BANF: Band-limited Neural Fields for Levels of Detail Reconstruction
Ahan Shabanov, Shrisudhan Govindarajan, Cody Reading, Lily Goli, Daniel Rebain, Kwang Moo Yi, Andrea Tagliasacchi
TL;DR
BANF tackles aliasing in neural fields by enabling band-limited representations through a simple training-time modification that uses a band-limited interpolation on a regular grid and cascaded optimization to build a multi-band decomposition across $[0,\omega]$, $[\omega_1,\omega_2]$, etc. This approach is architecture-agnostic and robust across 2D and 3D tasks, enabling anti-aliased level-of-detail reconstructions and high-quality mesh extraction without requiring prefiltered ground-truth signals. Empirical results across 2D image fitting, 3D SDF reconstruction, and 3D-from-2D inverse rendering show that BANF improves coarse-scale reconstructions and Nyquist-adherent sampling compared to strong baselines like BACON, iNGP, and NeUS, while preserving fine-scale details. The method offers a practical, broadly applicable tool for frequency-aware neural-field pipelines with potential impact on rendering, simulation, and 3D reconstruction workflows.
Abstract
Largely due to their implicit nature, neural fields lack a direct mechanism for filtering, as Fourier analysis from discrete signal processing is not directly applicable to these representations.

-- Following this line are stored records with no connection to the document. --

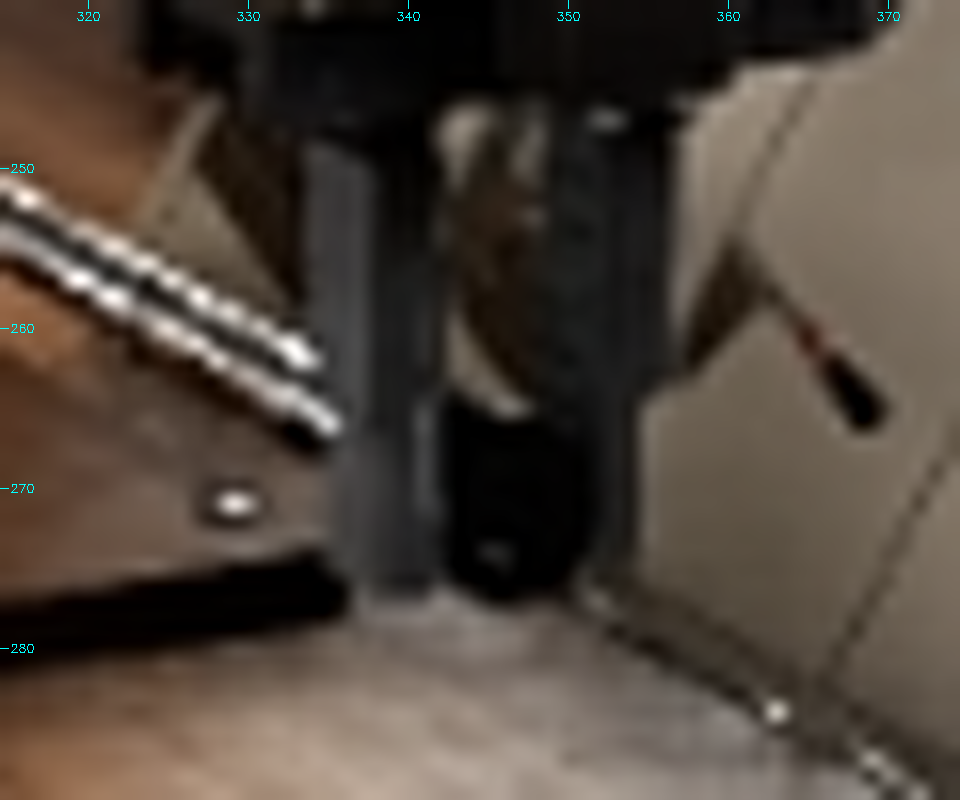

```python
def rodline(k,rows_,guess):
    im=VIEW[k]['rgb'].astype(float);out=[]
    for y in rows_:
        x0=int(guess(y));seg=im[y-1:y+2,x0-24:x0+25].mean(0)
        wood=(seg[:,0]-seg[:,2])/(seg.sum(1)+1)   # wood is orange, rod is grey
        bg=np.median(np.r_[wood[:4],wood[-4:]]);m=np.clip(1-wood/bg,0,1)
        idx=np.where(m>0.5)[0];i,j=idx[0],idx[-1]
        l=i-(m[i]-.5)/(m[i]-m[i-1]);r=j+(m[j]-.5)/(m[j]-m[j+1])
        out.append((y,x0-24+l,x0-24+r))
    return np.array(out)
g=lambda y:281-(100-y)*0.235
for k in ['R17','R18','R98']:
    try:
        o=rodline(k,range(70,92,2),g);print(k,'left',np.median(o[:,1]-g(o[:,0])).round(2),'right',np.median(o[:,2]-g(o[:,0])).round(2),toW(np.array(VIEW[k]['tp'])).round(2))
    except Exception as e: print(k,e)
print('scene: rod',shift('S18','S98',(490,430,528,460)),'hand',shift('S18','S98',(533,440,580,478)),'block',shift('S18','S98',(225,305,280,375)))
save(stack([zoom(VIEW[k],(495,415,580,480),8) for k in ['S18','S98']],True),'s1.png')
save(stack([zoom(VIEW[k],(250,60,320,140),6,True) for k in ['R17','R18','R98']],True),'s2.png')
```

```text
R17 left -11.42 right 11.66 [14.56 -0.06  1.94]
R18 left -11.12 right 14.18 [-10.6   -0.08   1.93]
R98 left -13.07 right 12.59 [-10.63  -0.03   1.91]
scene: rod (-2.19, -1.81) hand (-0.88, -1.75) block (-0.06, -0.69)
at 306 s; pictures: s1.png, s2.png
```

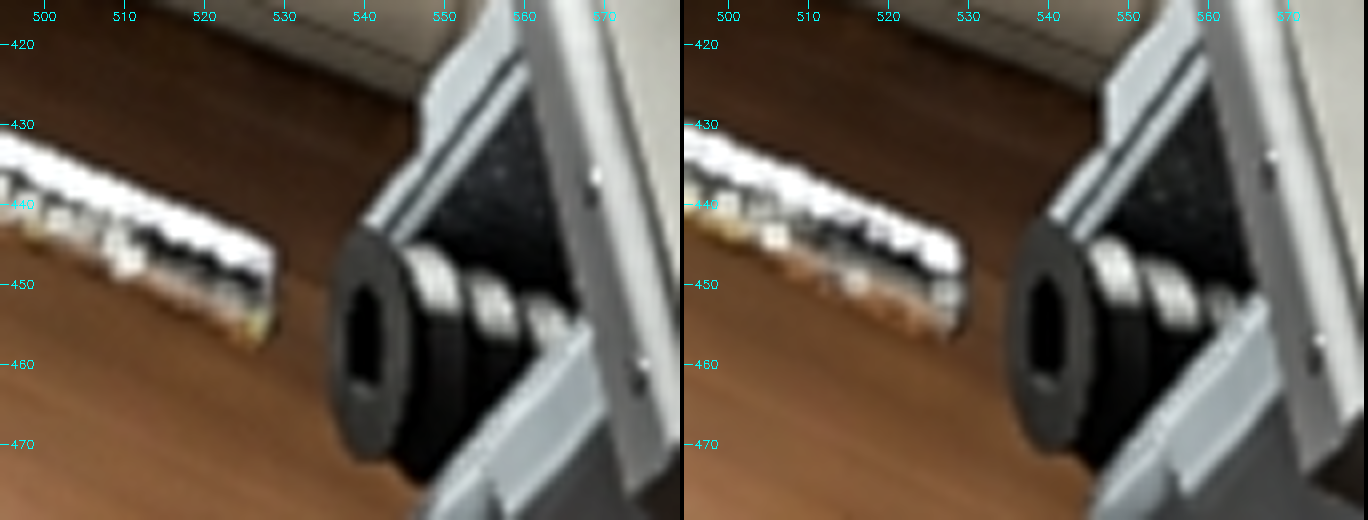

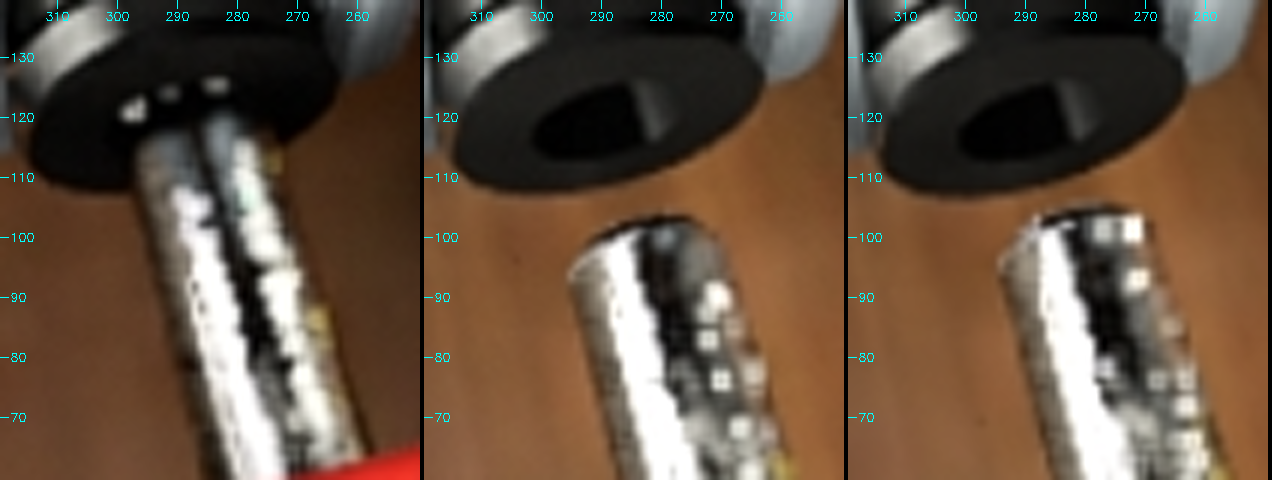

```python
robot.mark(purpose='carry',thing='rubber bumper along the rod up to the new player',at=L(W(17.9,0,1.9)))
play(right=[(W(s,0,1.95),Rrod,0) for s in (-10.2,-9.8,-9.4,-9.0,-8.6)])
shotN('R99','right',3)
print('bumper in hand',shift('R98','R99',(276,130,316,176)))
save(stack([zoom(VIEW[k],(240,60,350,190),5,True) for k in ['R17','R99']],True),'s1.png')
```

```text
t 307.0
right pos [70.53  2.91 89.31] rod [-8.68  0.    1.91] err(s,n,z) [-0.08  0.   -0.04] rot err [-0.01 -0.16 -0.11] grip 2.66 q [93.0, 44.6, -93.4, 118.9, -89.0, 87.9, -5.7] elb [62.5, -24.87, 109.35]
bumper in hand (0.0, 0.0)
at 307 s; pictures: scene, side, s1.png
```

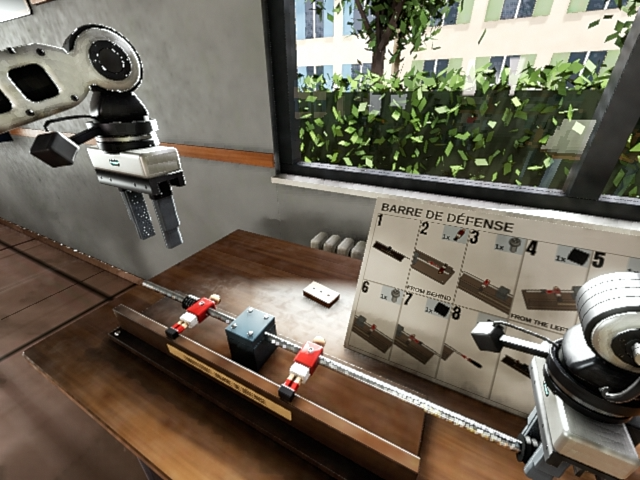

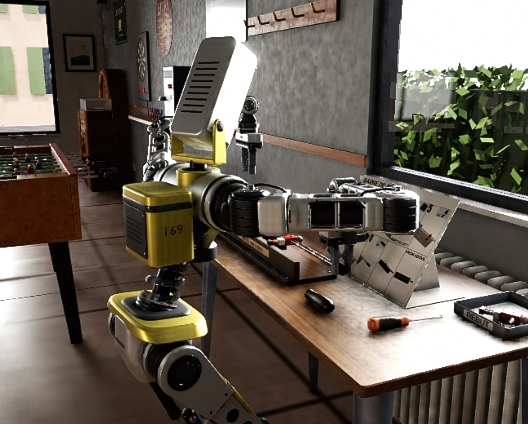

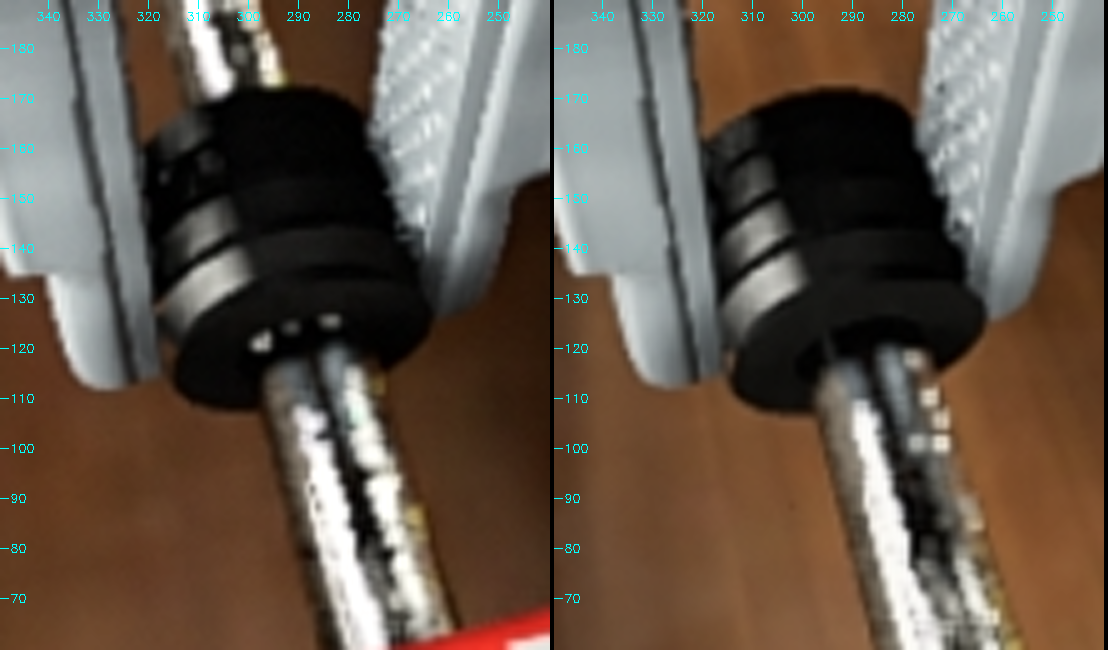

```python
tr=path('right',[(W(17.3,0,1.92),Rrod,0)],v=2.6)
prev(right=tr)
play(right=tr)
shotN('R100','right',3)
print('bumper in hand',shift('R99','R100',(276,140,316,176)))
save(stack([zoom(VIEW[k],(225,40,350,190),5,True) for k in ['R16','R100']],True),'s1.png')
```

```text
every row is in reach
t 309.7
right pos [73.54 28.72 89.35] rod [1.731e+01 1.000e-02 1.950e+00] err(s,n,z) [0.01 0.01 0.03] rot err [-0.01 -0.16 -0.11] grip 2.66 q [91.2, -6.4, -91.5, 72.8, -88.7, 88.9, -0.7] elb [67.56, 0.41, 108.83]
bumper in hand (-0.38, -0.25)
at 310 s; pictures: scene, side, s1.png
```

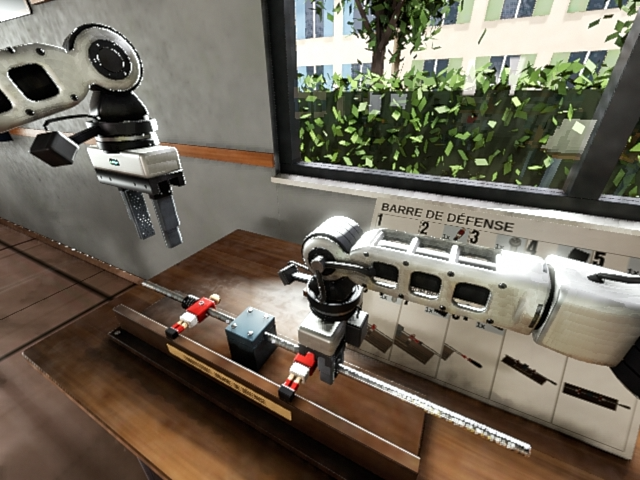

Effective filtering of neural fields is critical to enable level-of-detail processing in downstream applications, and support operations that involve sampling the field on regular grids (e.g. marching cubes). Existing methods that attempt to decompose neural fields in the frequency domain either resort to heuristics or require extensive modifications to the neural field architecture. We show that via a simple modification, one can obtain neural fields that are low-pass filtered, and in turn show how this can be exploited to obtain a frequency decomposition of the entire signal. We demonstrate the validity of our technique by investigating level-of-detail reconstruction, and showing how coarser representations can be computed effectively.